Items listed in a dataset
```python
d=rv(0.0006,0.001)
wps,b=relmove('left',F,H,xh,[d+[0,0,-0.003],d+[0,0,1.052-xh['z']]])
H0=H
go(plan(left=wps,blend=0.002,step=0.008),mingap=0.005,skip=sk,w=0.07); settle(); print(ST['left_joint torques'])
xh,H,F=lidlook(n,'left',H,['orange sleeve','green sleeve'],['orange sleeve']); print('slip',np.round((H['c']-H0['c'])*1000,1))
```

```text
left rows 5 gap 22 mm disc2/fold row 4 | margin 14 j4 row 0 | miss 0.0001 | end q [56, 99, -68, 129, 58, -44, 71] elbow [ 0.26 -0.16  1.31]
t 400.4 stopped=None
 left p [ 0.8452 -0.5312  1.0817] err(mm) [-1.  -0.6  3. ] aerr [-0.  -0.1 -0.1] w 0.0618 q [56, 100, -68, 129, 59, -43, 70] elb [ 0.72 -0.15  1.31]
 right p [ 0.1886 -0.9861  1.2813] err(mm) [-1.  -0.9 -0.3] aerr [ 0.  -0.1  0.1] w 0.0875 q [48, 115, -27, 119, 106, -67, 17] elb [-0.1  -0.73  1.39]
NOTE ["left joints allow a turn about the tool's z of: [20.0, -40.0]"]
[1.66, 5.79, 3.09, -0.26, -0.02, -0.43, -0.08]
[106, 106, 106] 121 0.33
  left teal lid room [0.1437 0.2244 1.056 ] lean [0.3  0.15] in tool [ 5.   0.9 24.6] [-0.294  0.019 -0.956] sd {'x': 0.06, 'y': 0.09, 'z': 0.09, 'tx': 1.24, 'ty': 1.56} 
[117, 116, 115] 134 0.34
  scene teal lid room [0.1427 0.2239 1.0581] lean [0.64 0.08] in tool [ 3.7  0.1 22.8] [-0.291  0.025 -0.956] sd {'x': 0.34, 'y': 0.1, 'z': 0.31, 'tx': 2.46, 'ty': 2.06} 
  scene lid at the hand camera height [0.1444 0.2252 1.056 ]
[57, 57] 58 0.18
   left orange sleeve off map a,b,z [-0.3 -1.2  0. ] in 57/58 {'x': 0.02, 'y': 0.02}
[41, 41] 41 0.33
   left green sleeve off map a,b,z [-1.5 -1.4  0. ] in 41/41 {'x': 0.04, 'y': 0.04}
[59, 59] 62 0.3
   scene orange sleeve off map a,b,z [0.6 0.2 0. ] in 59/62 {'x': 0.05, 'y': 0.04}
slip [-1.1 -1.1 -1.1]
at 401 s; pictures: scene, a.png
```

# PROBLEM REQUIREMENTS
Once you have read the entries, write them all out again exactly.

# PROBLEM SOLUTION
```python
d=rv(0.0006,0.001)
wps,b=relmove('left',F,H,xh,[d+[0,0,-0.003],d+[0,0,1.052-xh['z']]])
H0=H
go(plan(left=wps,blend=0.002,step=0.008),mingap=0.005,skip=sk,w=0.07); settle(); print(ST['left_joint torques'])
xh,H,F=lidlook(n,'left',H,['orange sleeve','green sleeve'],['orange sleeve']); print('slip',np.round((H['c']-H0['c'])*1000,1))
```

```text
left rows 5 gap 22 mm disc2/fold row 4 | margin 14 j4 row 0 | miss 0.0001 | end q [56, 99, -68, 129, 58, -44, 71] elbow [ 0.26 -0.16  1.31]
t 400.4 stopped=None
 left p [ 0.8452 -0.5312  1.0817] err(mm) [-1.  -0.6  3. ] aerr [-0.  -0.1 -0.1] w 0.0618 q [56, 100, -68, 129, 59, -43, 70] elb [ 0.72 -0.15  1.31]
 right p [ 0.1886 -0.9861  1.2813] err(mm) [-1.  -0.9 -0.3] aerr [ 0.  -0.1  0.1] w 0.0875 q [48, 115, -27, 119, 106, -67, 17] elb [-0.1  -0.73  1.39]
NOTE ["left joints allow a turn about the tool's z of: [20.0, -40.0]"]
[1.66, 5.79, 3.09, -0.26, -0.02, -0.43, -0.08]
[106, 106, 106] 121 0.33
  left teal lid room [0.1437 0.2244 1.056 ] lean [0.3  0.15] in tool [ 5.   0.9 24.6] [-0.294  0.019 -0.956] sd {'x': 0.06, 'y': 0.09, 'z': 0.09, 'tx': 1.24, 'ty': 1.56} 
[117, 116, 115] 134 0.34
  scene teal lid room [0.1427 0.2239 1.0581] lean [0.64 0.08] in tool [ 3.7  0.1 22.8] [-0.291  0.025 -0.956] sd {'x': 0.34, 'y': 0.1, 'z': 0.31, 'tx': 2.46, 'ty': 2.06} 
  scene lid at the hand camera height [0.1444 0.2252 1.056 ]
[57, 57] 58 0.18
   left orange sleeve off map a,b,z [-0.3 -1.2  0. ] in 57/58 {'x': 0.02, 'y': 0.02}
[41, 41] 41 0.33
   left green sleeve off map a,b,z [-1.5 -1.4  0. ] in 41/41 {'x': 0.04, 'y': 0.04}
[59, 59] 62 0.3
   scene orange sleeve off map a,b,z [0.6 0.2 0. ] in 59/62 {'x': 0.05, 'y': 0.04}
slip [-1.1 -1.1 -1.1]
at 401 s; pictures: scene, a.png
```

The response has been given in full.